Maisie couldn't believe how stone-cold calm Anabeth was being.  If it had been her, Sean would be hunched over clutching his freshly-injured genitals.

"I think I have every right to be 'bitchy' about it.  Is that why you haven't called or face-timed your children these past two weeks - because you didn't want to have that conversation with them?  You want me to be the bad guy there, too?  I break the bad news, and then I'm the one they are mad at?  Too bad, you're shit out of luck there.  We made them together, we can break their hearts together."

There was another pause, longer this time.  Maisie could picture her sister staring at Sean, and Sean avoiding eye contact.  At least, that's what she'd do if she'd just received a verbal smackdown that brutal.

"Are they ready?" Sean asked eventually.

"They're in the backyard."

Sean's footsteps walked away and Anabeth's came closer.  Maisie headed down the stairs.  "You okay?" she asked her sister when they met at the foot.

"Did you hear everything?"

Maisie nodded.

"Of course you did."  Anabeth brushed past her and went upstairs, presumably to her room to finish getting ready for brunch.

Maisie made her way to the kitchen, where the windows looked into the backyard.  The twins had their father on the ground, wrestling him with love and affection.  She poured herself a cup of coffee and watched them chase each other around the lawn for a few more minutes until her sister joined her at the window.

"Don't be nosy, Maze.  It's one of Mom's worst qualities and I know how much you'd hate to be like her."

"Thanks for the warning."

Anabeth turned on the faucet and began rinsing the plates from the twins' breakfast.  "They look like they are having fun.   I don't have time to have fun with them."

"You'll have to make time."

Anabeth sighed.  She turned the water off and opened the dishwasher to load it.  "That's incredibly unhelpful - another of our mother's worst qualities."

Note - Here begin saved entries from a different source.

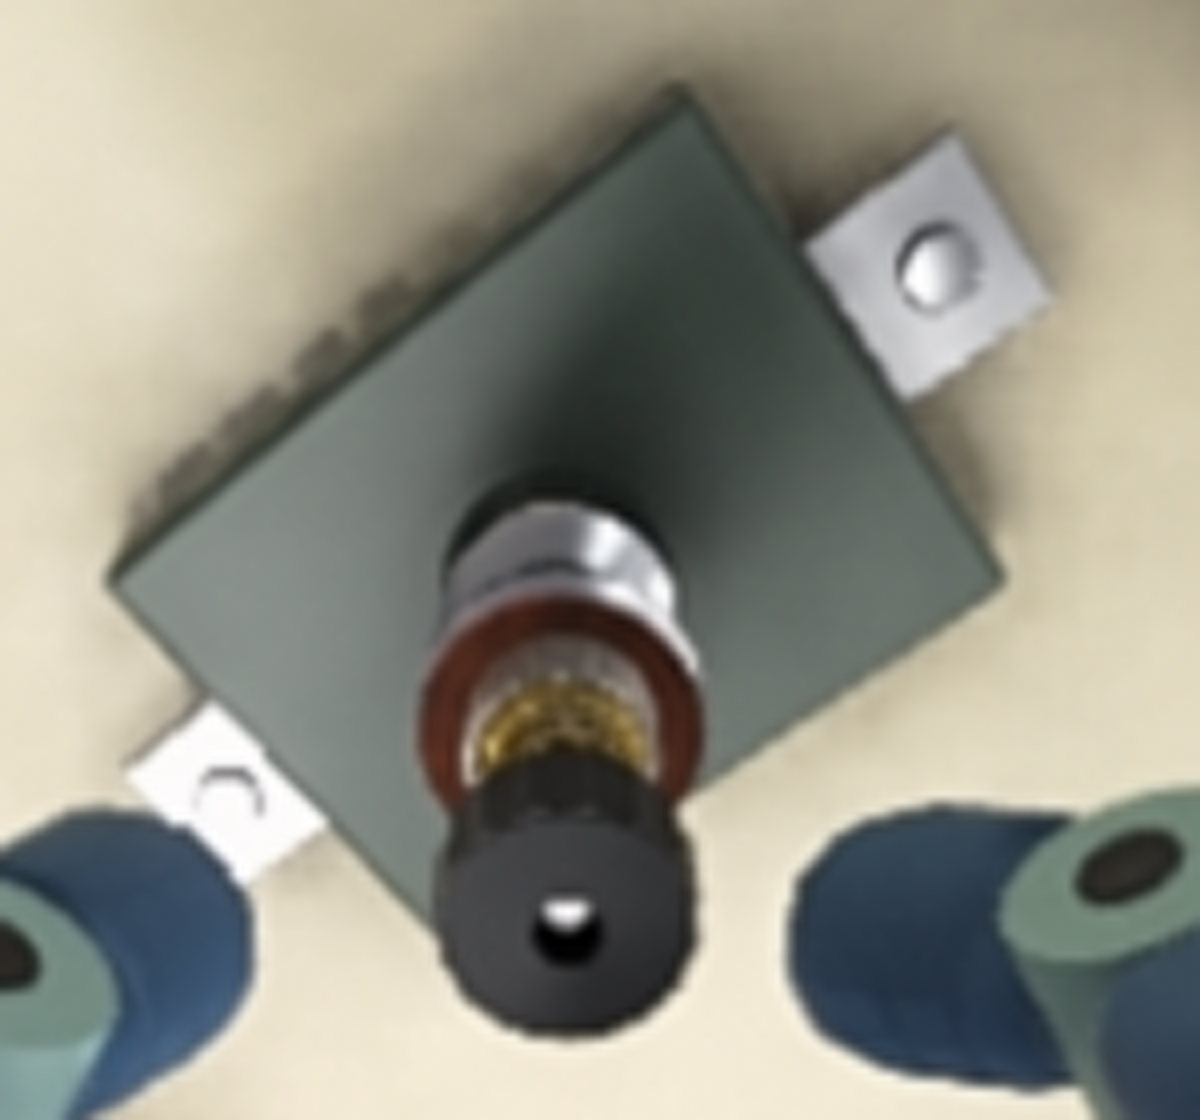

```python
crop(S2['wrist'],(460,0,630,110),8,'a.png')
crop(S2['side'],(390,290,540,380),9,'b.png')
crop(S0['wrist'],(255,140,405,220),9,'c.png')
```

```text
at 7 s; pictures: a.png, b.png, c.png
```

"That's fine, take out all of your frustrations on me now and see if I let you off the hook when we actually see our mother in an hour.  I'll let the divorce slip first thing, as soon as I sit down.  I'd rather her harp on that than why I didn't bring the douchebag she ordered me to bring."

"You've made your point, just like-"

"If you say 'our mother' I won't even go to brunch.  I'll fake my own death and move overseas."

Anabeth laughed and finished with the dishes.  She glanced out the window one last time, her smiling fading from her face as she watched Sean take the twins by their hands and lead them around the side of the house, probably out front to his car.